Aya Sofia and the Big Blue

Aya Sofia and the Big Blue

There’s a huge mosque just the other side of the Galata bridge and another one up on the hill further left, near the Grand Bazaar. These are the attention grabbers as you walk over the bridge and approach the old part of Istanbul from the north and you are amazed when you realise that they’re just mosques, not the big ones. The Aya Sofia and the Blue Mosque lie further up the hill facing each other across a huge square and about 11 centuries. Actually, not quite facing. The Blue Mosque looks at the back side of Aya Sofia as they both face east. Good job Jerusalem and Mecca lie roughly in the same direction given that Aya Sofia has had to cover both bases.

On this, my second trip to Istanbul, I wasn’t sure how I would react to seeing these two Istanbul icons again. Things are never quite like the first time, after all! I had tried hard not to big it up too much to Jim but was really hoping he’d see what I’d seen some 18 years ago.

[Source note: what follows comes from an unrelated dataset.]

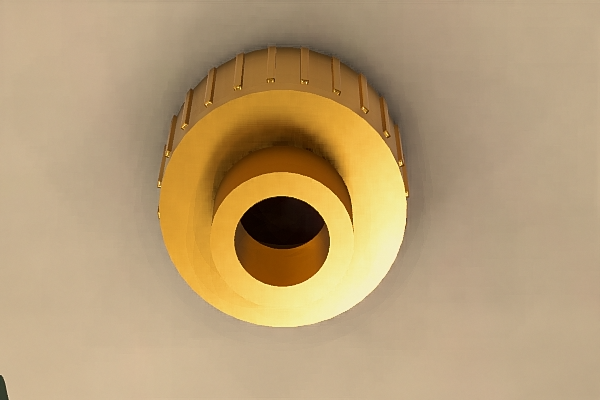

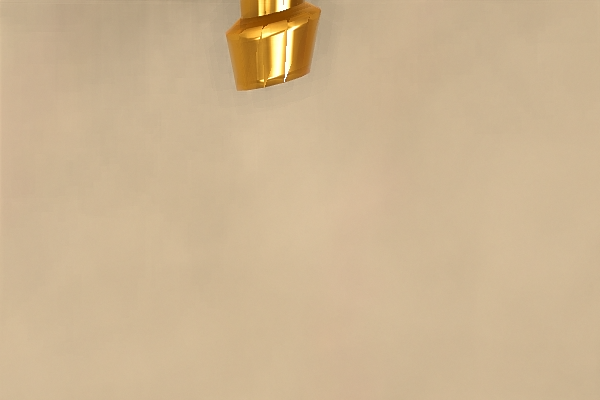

We saw Aya Sofia first. The older of the two, the bigger, the more majestic in its agedness. Built to be the biggest church in Christendom by Emperor Justinian, converted to a mosque when the Ottomans moved in, now it’s neither. As a museum piece it captures in stone the story of west and east and probably does all the other things the guide books say. But the thing that gets you in the gut about Aya Sofia is its sheer size. It’s hard to describe such an audacious project; the scale of it is awesome in the true sense of the word. Even crowded with people and with some scaffolding inside where repairs are being done to part of the ceiling, it is an astonishing place. It’s big from the outside but somehow you don’t get the feeling of its utter, enormous grandeur until you are inside and look up into the dome and have your breath taken away.

We needed a bit of time to rest and reflect before tackling the Big Blue. The Sultan Ahmet square and park between the two was an ideal place, with trees, a fountain, benches and a perfect view of the Big Blue. So we settled in for a spot of sketching and writing. The square was full of other people, many of them Turkish, come to see the sights and pray at the Blue Mosque. The artist was a great attraction as he penned the sketch below. An especially big hit with a family, Mum in black, Dad in civvies and the kids, Mohmet and his sister, Rafia, who wanted to photograph Jim and the sketch. We have pictures of the artist and these delightful children in the can.

The Blue Mosque was a different proposition and, frankly, a let down. The ‘blue’ is on the inside in the beautiful tiles that cover the walls. As you enter the grounds there are notices about the dress code for entering the mosque. We were wearing shorts but had packed the zippy bottom bits for just this eventuality, now renamed ‘mosque shorts’ and quite the rage in our section of the tourist queue. And, of course, I had, in a stroke of foresight, just acquired a selection of scarves. So I got dressed up feeling like Carrie from Homeland (less the angst). If you’re not kitted out, there’s a sort of antechamber where a woman checks you over. And it’s mainly the women who are checked – the rules for the men are much more lax, just cover the knees and you’re passed fit for God and the Prophet. The women who don’t meet the bill get issued with a shawl and a smock and everyone gets a bag for their shoes.

All this hassle and palaver gets in the way. By the time you get into the mosque, all swathed and inspected, you’re already a feeling irritated; the frame of mind you need to enjoy the building and soak in its meaning and its subtle blue beauty has been lost. So, for me, and also for Jim, the Big Blue was a big disappointment. You expect all the stuff about women being treated differently, but when it actually happens, you get cross. All that messing about getting dressed up and inside it’s mobbed with people taking selfies and sending them to their Facebook friends – please! By the time I saw the Women’s Prayer area in a corner of the mosque, a little pen where the hooded women in black gather to be subservient, I had had enough. Religion gets in the way of seeing the Blue Mosque – as ever, it has a lot to answer for.

Sorry to end on a preposition but maybe it’s apt!